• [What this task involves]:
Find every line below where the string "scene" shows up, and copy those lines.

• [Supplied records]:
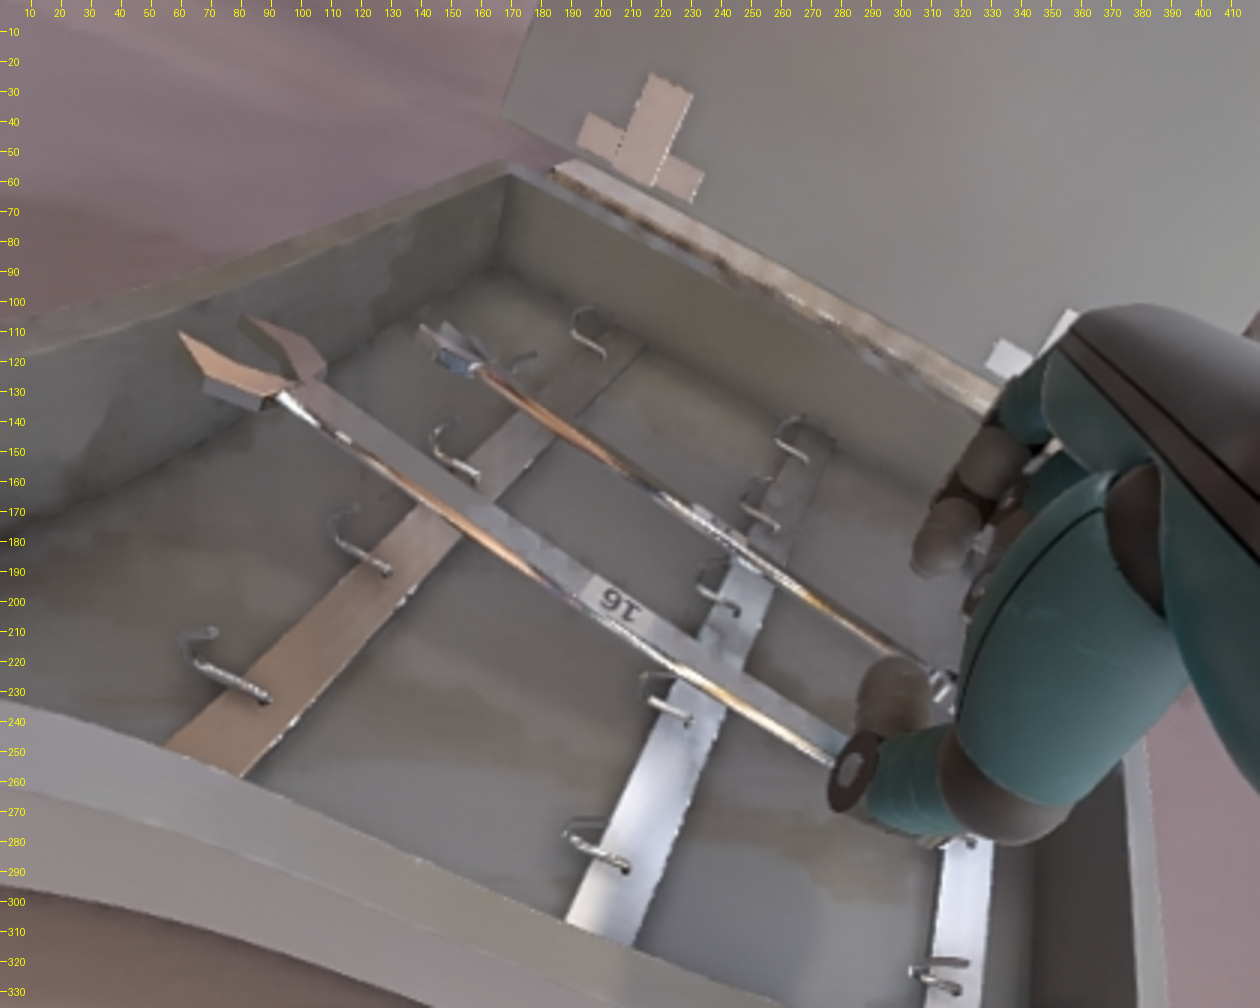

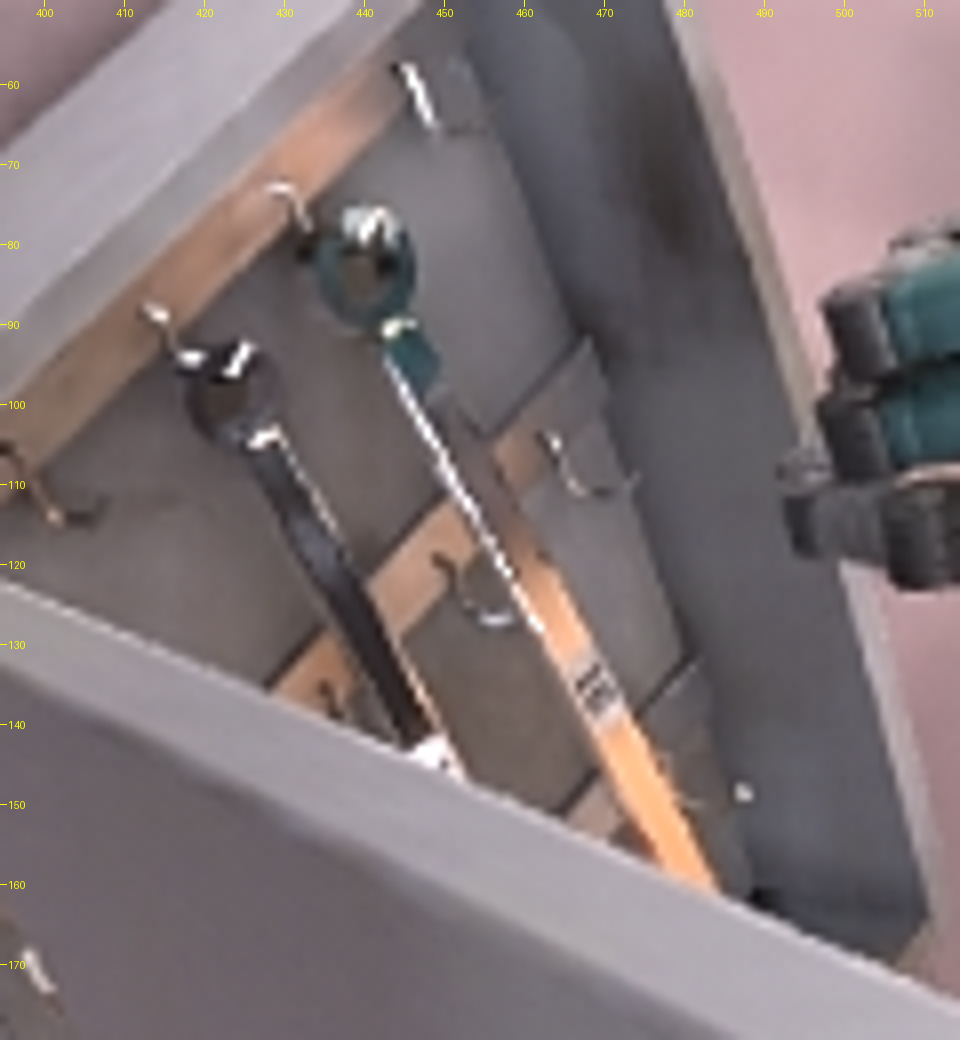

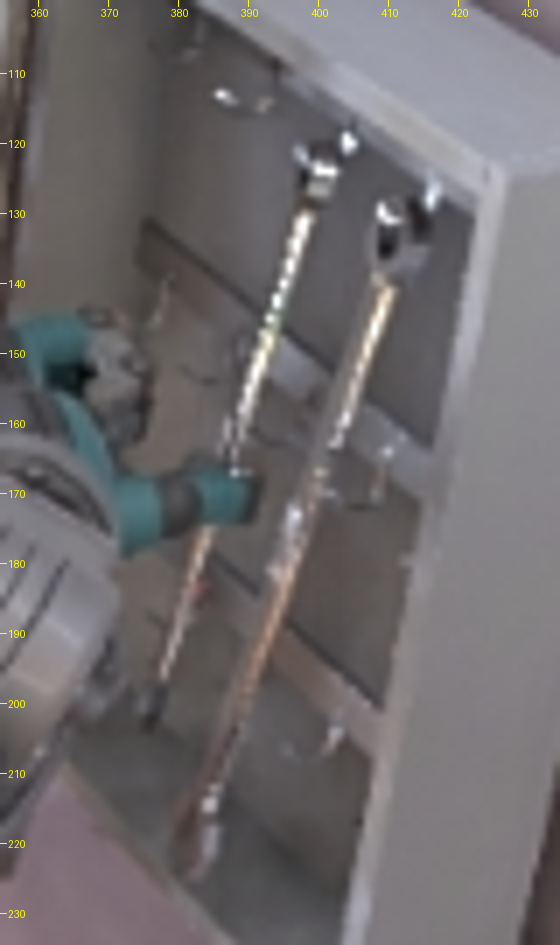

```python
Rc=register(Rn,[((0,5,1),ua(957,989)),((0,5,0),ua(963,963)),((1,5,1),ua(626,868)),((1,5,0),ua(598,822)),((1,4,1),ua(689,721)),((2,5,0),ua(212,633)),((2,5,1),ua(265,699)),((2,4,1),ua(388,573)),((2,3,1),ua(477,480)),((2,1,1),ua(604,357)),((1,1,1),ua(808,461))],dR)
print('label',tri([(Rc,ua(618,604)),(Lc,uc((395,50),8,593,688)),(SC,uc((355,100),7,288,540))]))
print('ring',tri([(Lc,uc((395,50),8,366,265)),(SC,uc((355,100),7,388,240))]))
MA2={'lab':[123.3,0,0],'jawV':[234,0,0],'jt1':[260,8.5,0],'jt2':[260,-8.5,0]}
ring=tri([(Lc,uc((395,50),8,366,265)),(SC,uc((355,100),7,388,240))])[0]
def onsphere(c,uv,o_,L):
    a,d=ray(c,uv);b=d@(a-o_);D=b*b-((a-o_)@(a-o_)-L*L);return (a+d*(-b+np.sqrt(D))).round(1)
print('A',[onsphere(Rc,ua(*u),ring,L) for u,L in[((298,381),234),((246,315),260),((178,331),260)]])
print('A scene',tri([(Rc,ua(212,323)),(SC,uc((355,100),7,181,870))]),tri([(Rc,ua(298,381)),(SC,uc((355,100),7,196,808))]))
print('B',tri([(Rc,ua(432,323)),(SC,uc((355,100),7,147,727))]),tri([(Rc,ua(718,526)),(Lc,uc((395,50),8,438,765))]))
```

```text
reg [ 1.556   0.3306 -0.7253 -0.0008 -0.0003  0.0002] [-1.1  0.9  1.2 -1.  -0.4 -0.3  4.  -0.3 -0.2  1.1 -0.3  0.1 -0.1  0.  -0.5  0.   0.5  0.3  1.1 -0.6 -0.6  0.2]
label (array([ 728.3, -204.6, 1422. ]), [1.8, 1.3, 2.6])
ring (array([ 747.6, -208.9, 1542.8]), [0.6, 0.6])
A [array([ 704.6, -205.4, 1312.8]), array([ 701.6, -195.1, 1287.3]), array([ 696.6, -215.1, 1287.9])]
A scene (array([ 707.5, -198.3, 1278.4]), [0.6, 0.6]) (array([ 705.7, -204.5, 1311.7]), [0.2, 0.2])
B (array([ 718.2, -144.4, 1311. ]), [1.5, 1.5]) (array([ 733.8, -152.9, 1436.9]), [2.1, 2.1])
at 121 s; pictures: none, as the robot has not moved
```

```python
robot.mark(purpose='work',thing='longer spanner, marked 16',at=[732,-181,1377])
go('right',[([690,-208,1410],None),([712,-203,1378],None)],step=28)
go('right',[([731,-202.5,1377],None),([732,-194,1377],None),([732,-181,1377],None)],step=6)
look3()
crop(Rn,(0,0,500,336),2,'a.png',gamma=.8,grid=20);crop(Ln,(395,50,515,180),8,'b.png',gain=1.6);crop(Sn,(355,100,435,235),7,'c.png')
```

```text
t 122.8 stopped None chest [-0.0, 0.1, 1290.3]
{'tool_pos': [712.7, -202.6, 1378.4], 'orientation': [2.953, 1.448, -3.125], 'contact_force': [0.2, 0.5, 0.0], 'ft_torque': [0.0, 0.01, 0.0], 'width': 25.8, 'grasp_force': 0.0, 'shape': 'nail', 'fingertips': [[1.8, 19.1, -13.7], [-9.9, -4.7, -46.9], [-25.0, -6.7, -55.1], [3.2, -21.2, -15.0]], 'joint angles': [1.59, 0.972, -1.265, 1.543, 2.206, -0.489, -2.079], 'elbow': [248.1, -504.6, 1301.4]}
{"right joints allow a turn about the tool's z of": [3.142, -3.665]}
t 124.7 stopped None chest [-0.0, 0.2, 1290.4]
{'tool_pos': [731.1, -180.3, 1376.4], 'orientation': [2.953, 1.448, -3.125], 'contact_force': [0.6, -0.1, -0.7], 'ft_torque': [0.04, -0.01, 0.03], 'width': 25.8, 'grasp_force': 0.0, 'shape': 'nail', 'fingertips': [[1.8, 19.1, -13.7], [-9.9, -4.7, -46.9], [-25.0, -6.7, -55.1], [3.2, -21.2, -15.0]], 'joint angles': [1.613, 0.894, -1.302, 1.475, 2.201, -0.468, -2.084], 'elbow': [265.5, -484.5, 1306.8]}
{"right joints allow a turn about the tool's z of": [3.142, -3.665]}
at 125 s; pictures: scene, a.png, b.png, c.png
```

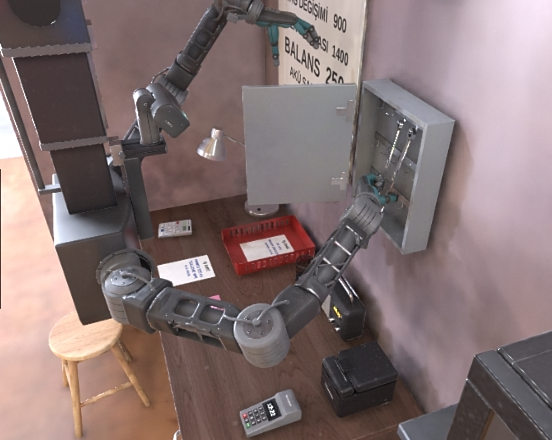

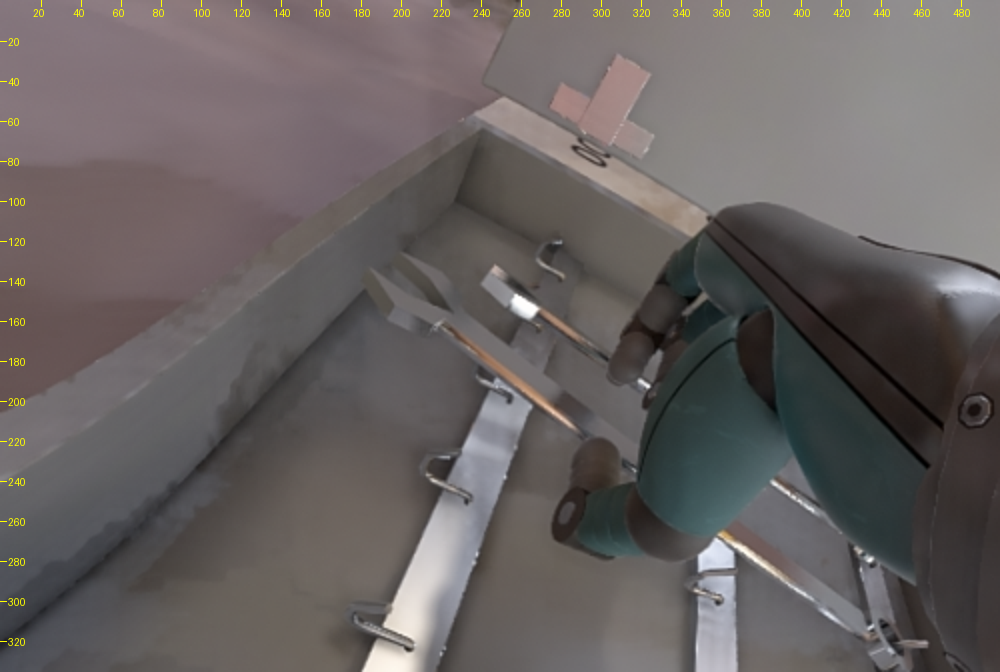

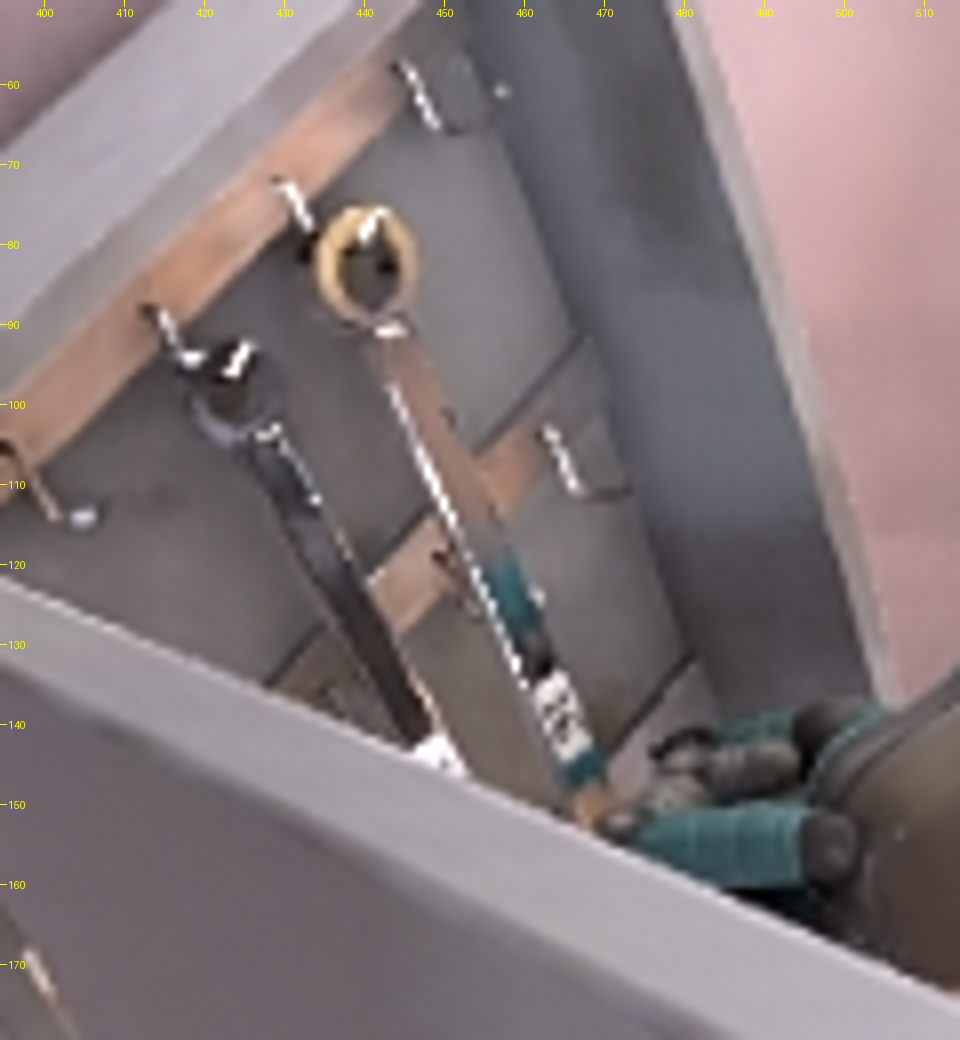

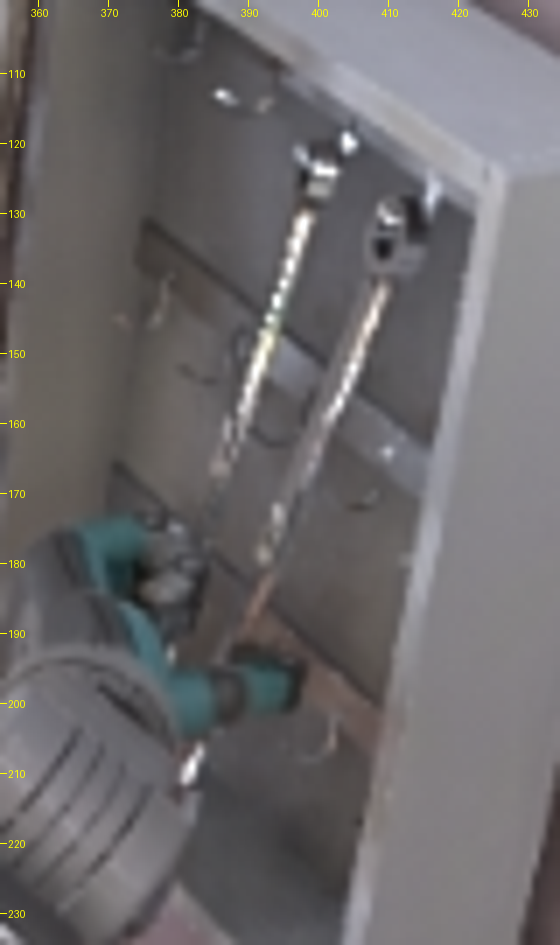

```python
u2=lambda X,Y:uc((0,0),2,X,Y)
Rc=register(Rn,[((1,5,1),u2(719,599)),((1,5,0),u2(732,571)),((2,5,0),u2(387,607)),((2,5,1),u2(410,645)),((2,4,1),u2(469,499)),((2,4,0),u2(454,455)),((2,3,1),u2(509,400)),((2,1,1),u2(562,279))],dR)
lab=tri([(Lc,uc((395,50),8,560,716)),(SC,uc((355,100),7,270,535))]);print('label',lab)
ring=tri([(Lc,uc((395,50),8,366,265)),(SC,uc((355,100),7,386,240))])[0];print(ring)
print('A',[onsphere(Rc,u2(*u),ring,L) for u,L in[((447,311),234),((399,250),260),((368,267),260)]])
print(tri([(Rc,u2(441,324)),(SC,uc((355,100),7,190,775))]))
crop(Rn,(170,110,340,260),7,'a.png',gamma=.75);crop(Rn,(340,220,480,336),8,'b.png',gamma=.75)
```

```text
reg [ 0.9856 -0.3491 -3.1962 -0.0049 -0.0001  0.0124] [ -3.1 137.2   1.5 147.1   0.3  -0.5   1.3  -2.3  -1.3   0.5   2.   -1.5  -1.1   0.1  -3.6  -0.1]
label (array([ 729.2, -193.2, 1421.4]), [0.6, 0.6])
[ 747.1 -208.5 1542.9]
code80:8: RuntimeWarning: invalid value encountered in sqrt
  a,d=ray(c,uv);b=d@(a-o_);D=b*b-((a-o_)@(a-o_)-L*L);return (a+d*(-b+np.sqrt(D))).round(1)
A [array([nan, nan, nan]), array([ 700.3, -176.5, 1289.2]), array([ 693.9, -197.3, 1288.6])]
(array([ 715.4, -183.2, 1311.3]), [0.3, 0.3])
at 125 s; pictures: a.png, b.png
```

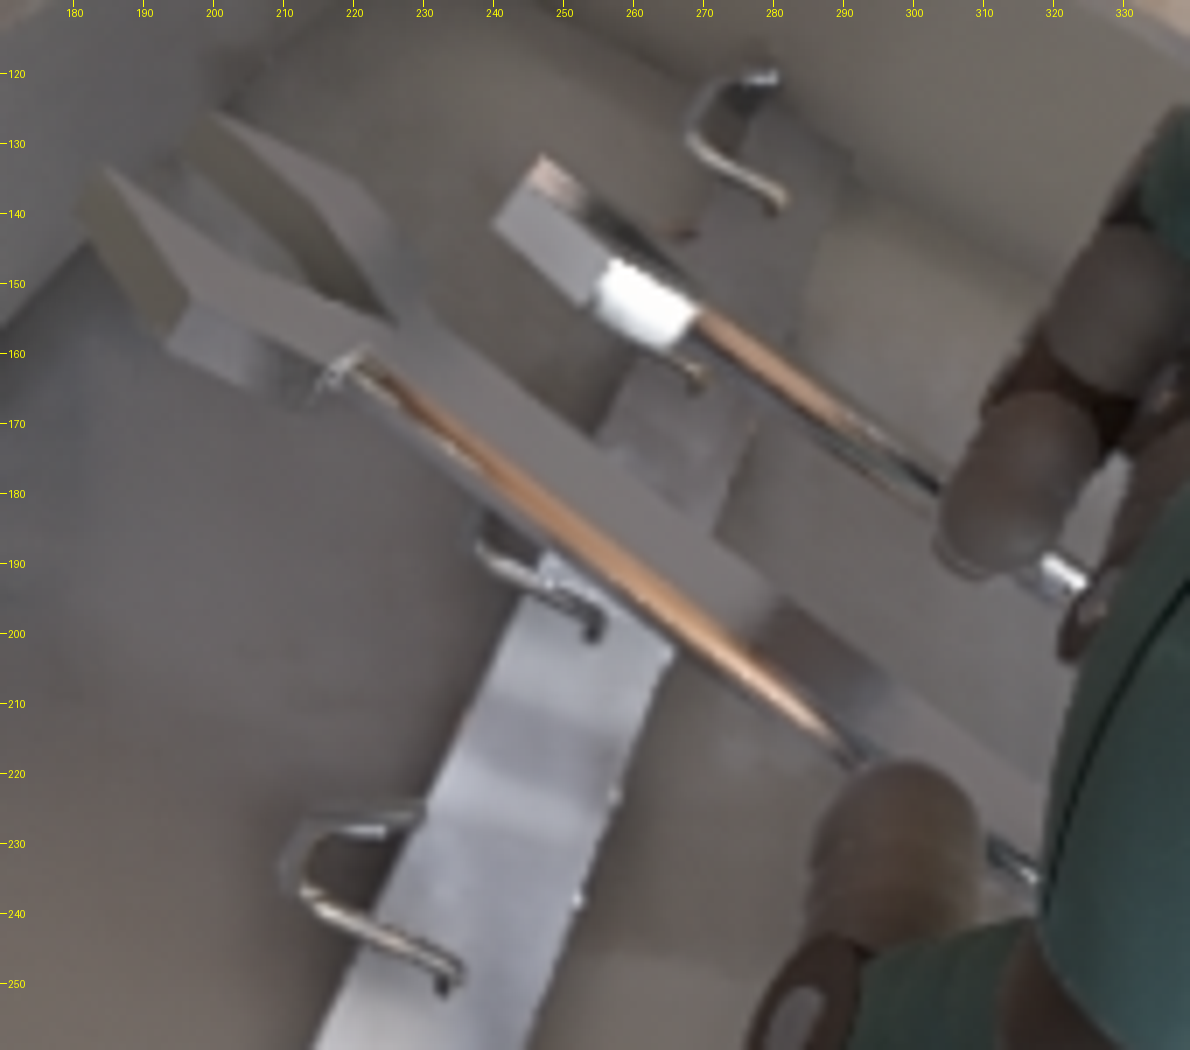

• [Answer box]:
print('A scene',tri([(Rc,ua(212,323)),(SC,uc((355,100),7,181,870))]),tri([(Rc,ua(298,381)),(SC,uc((355,100),7,196,808))]))
A scene (array([ 707.5, -198.3, 1278.4]), [0.6, 0.6]) (array([ 705.7, -204.5, 1311.7]), [0.2, 0.2])
at 125 s; pictures: scene, a.png, b.png, c.png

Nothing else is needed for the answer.